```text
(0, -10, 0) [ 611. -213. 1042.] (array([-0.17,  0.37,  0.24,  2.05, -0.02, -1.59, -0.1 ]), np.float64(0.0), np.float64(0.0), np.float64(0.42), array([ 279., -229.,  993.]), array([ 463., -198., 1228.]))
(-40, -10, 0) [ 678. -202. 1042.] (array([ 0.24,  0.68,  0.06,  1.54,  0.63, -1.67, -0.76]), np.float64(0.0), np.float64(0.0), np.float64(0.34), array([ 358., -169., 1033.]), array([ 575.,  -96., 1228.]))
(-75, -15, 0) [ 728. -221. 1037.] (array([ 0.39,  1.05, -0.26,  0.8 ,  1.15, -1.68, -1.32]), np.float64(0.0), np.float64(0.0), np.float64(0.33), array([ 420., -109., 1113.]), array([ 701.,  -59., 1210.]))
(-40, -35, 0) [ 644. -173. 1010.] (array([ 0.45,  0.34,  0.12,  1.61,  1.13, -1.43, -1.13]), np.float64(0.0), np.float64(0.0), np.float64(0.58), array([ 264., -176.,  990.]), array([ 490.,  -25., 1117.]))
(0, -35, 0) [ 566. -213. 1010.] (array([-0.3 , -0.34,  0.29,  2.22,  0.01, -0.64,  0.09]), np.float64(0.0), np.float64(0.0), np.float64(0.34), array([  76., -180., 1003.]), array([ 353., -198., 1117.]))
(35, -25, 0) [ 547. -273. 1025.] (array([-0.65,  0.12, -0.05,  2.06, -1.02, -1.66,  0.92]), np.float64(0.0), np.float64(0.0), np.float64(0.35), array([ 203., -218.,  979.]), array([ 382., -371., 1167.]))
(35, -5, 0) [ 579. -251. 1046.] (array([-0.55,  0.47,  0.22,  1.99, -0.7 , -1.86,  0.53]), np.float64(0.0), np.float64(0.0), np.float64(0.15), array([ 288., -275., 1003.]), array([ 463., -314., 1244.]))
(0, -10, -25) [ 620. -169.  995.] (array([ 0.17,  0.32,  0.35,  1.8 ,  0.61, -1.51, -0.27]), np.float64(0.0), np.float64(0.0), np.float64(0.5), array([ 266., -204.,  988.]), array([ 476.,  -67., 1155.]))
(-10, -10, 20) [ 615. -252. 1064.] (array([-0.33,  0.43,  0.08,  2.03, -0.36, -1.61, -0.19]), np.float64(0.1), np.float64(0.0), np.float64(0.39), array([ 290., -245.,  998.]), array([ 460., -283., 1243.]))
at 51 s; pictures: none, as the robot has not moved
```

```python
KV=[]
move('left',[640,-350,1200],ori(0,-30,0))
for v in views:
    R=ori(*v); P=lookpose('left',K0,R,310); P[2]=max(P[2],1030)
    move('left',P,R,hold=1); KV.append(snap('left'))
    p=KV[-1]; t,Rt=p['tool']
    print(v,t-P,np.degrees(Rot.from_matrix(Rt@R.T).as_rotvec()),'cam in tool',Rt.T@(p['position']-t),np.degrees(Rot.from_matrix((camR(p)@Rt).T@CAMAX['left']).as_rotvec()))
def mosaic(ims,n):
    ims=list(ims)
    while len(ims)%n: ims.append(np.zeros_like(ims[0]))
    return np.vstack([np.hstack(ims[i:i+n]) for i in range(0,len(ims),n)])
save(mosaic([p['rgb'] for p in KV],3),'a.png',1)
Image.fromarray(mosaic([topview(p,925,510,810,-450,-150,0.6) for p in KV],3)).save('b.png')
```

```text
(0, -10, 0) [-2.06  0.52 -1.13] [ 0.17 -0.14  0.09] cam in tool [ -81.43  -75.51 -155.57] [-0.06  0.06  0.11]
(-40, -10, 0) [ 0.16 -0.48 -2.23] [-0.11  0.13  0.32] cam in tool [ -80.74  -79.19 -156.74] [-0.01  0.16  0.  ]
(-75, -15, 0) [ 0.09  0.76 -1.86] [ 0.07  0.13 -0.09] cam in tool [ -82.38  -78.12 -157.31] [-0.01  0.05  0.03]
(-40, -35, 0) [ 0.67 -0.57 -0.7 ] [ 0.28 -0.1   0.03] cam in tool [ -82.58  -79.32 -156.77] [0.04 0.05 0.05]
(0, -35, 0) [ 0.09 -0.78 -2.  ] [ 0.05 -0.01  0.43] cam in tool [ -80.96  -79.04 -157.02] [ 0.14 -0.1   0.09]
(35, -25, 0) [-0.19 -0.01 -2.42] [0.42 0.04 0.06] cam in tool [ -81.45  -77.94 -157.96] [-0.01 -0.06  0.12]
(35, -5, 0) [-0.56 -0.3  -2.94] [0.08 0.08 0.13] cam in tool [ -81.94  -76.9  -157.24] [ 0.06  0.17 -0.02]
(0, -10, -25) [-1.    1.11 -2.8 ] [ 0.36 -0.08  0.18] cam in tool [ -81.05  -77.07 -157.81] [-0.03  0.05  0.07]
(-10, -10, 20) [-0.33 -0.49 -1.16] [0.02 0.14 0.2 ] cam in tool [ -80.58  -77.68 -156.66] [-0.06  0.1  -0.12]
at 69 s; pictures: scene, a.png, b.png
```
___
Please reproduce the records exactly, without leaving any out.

```text
(0, -10, 0) [ 611. -213. 1042.] (array([-0.17,  0.37,  0.24,  2.05, -0.02, -1.59, -0.1 ]), np.float64(0.0), np.float64(0.0), np.float64(0.42), array([ 279., -229.,  993.]), array([ 463., -198., 1228.]))
(-40, -10, 0) [ 678. -202. 1042.] (array([ 0.24,  0.68,  0.06,  1.54,  0.63, -1.67, -0.76]), np.float64(0.0), np.float64(0.0), np.float64(0.34), array([ 358., -169., 1033.]), array([ 575.,  -96., 1228.]))
(-75, -15, 0) [ 728. -221. 1037.] (array([ 0.39,  1.05, -0.26,  0.8 ,  1.15, -1.68, -1.32]), np.float64(0.0), np.float64(0.0), np.float64(0.33), array([ 420., -109., 1113.]), array([ 701.,  -59., 1210.]))
(-40, -35, 0) [ 644. -173. 1010.] (array([ 0.45,  0.34,  0.12,  1.61,  1.13, -1.43, -1.13]), np.float64(0.0), np.float64(0.0), np.float64(0.58), array([ 264., -176.,  990.]), array([ 490.,  -25., 1117.]))
(0, -35, 0) [ 566. -213. 1010.] (array([-0.3 , -0.34,  0.29,  2.22,  0.01, -0.64,  0.09]), np.float64(0.0), np.float64(0.0), np.float64(0.34), array([  76., -180., 1003.]), array([ 353., -198., 1117.]))
(35, -25, 0) [ 547. -273. 1025.] (array([-0.65,  0.12, -0.05,  2.06, -1.02, -1.66,  0.92]), np.float64(0.0), np.float64(0.0), np.float64(0.35), array([ 203., -218.,  979.]), array([ 382., -371., 1167.]))
(35, -5, 0) [ 579. -251. 1046.] (array([-0.55,  0.47,  0.22,  1.99, -0.7 , -1.86,  0.53]), np.float64(0.0), np.float64(0.0), np.float64(0.15), array([ 288., -275., 1003.]), array([ 463., -314., 1244.]))
(0, -10, -25) [ 620. -169.  995.] (array([ 0.17,  0.32,  0.35,  1.8 ,  0.61, -1.51, -0.27]), np.float64(0.0), np.float64(0.0), np.float64(0.5), array([ 266., -204.,  988.]), array([ 476.,  -67., 1155.]))
(-10, -10, 20) [ 615. -252. 1064.] (array([-0.33,  0.43,  0.08,  2.03, -0.36, -1.61, -0.19]), np.float64(0.1), np.float64(0.0), np.float64(0.39), array([ 290., -245.,  998.]), array([ 460., -283., 1243.]))
at 51 s; pictures: none, as the robot has not moved
```

```python
KV=[]
move('left',[640,-350,1200],ori(0,-30,0))
for v in views:
    R=ori(*v); P=lookpose('left',K0,R,310); P[2]=max(P[2],1030)
    move('left',P,R,hold=1); KV.append(snap('left'))
    p=KV[-1]; t,Rt=p['tool']
    print(v,t-P,np.degrees(Rot.from_matrix(Rt@R.T).as_rotvec()),'cam in tool',Rt.T@(p['position']-t),np.degrees(Rot.from_matrix((camR(p)@Rt).T@CAMAX['left']).as_rotvec()))
def mosaic(ims,n):
    ims=list(ims)
    while len(ims)%n: ims.append(np.zeros_like(ims[0]))
    return np.vstack([np.hstack(ims[i:i+n]) for i in range(0,len(ims),n)])
save(mosaic([p['rgb'] for p in KV],3),'a.png',1)
Image.fromarray(mosaic([topview(p,925,510,810,-450,-150,0.6) for p in KV],3)).save('b.png')
```

```text
(0, -10, 0) [-2.06  0.52 -1.13] [ 0.17 -0.14  0.09] cam in tool [ -81.43  -75.51 -155.57] [-0.06  0.06  0.11]
(-40, -10, 0) [ 0.16 -0.48 -2.23] [-0.11  0.13  0.32] cam in tool [ -80.74  -79.19 -156.74] [-0.01  0.16  0.  ]
(-75, -15, 0) [ 0.09  0.76 -1.86] [ 0.07  0.13 -0.09] cam in tool [ -82.38  -78.12 -157.31] [-0.01  0.05  0.03]
(-40, -35, 0) [ 0.67 -0.57 -0.7 ] [ 0.28 -0.1   0.03] cam in tool [ -82.58  -79.32 -156.77] [0.04 0.05 0.05]
(0, -35, 0) [ 0.09 -0.78 -2.  ] [ 0.05 -0.01  0.43] cam in tool [ -80.96  -79.04 -157.02] [ 0.14 -0.1   0.09]
(35, -25, 0) [-0.19 -0.01 -2.42] [0.42 0.04 0.06] cam in tool [ -81.45  -77.94 -157.96] [-0.01 -0.06  0.12]
(35, -5, 0) [-0.56 -0.3  -2.94] [0.08 0.08 0.13] cam in tool [ -81.94  -76.9  -157.24] [ 0.06  0.17 -0.02]
(0, -10, -25) [-1.    1.11 -2.8 ] [ 0.36 -0.08  0.18] cam in tool [ -81.05  -77.07 -157.81] [-0.03  0.05  0.07]
(-10, -10, 20) [-0.33 -0.49 -1.16] [0.02 0.14 0.2 ] cam in tool [ -80.58  -77.68 -156.66] [-0.06  0.1  -0.12]
at 69 s; pictures: scene, a.png, b.png
```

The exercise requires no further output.